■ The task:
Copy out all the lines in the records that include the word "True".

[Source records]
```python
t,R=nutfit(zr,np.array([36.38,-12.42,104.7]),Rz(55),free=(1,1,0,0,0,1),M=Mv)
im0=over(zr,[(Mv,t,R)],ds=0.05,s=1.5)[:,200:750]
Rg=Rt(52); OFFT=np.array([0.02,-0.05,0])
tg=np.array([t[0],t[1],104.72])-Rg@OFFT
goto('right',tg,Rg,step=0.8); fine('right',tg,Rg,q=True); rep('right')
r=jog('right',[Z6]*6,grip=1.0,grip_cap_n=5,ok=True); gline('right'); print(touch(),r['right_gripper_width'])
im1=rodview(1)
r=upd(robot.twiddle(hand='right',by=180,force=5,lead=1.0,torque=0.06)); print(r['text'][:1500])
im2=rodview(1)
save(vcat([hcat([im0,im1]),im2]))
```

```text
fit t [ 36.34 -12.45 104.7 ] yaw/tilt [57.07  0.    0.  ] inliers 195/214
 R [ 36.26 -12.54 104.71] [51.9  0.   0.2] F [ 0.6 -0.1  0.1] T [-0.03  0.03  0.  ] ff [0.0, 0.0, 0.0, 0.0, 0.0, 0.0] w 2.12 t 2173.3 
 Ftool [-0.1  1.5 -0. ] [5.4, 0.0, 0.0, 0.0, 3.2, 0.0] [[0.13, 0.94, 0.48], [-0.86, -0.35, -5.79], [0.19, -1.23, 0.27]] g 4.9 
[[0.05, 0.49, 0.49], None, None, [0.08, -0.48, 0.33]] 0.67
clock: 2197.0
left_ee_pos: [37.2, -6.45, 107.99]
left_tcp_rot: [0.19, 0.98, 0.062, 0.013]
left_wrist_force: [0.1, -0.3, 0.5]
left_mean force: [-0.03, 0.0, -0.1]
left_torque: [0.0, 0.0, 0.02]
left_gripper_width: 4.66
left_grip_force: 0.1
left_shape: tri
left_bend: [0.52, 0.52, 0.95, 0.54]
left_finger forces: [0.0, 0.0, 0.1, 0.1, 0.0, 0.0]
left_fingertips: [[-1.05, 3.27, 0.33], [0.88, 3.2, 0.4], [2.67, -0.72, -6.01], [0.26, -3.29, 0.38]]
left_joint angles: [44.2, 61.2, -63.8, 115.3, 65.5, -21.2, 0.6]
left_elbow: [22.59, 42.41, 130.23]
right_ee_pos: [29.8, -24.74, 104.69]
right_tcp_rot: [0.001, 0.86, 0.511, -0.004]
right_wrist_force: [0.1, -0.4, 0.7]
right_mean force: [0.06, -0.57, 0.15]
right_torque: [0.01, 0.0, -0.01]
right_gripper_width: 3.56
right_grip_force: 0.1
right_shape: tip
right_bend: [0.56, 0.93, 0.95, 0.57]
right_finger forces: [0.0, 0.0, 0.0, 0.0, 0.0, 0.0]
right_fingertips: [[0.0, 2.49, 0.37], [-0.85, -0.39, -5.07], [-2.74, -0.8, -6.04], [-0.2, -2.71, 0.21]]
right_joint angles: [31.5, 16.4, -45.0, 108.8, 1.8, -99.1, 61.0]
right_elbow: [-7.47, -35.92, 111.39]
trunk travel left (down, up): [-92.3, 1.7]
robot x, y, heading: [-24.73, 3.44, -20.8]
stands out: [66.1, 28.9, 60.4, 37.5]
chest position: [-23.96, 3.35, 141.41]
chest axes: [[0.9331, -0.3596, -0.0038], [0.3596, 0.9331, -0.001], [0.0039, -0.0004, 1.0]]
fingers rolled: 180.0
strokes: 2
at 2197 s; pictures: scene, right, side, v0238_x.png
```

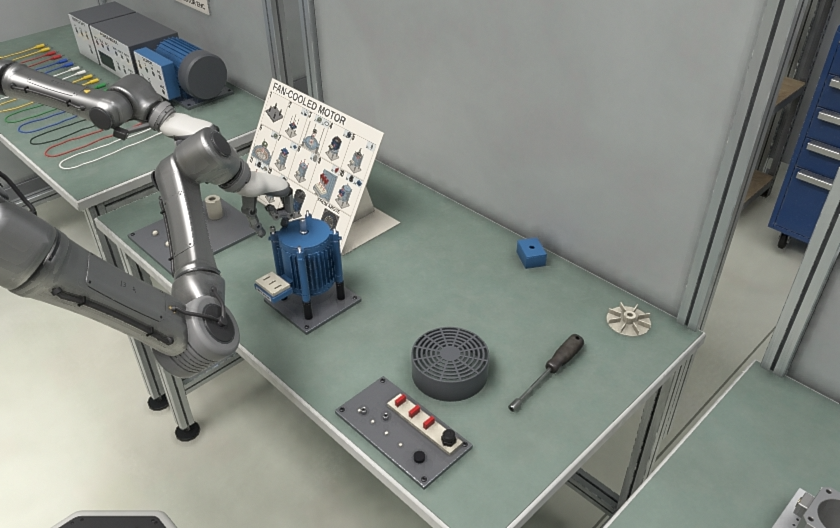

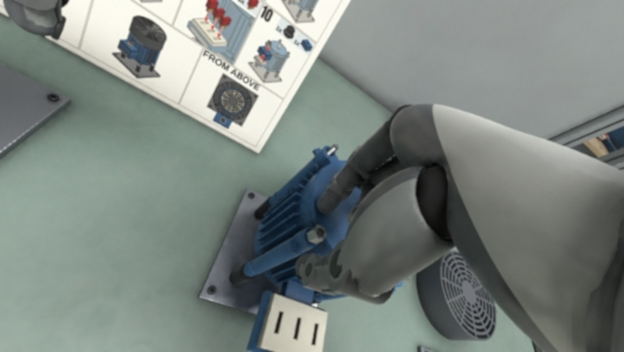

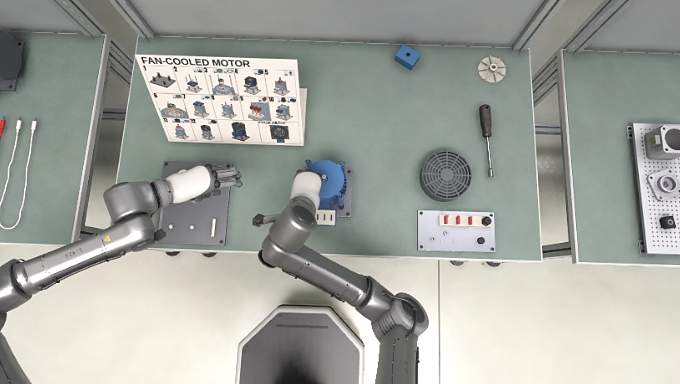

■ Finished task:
goto('right',tg,Rg,step=0.8); fine('right',tg,Rg,q=True); rep('right')
r=jog('right',[Z6]*6,grip=1.0,grip_cap_n=5,ok=True); gline('right'); print(touch(),r['right_gripper_width'])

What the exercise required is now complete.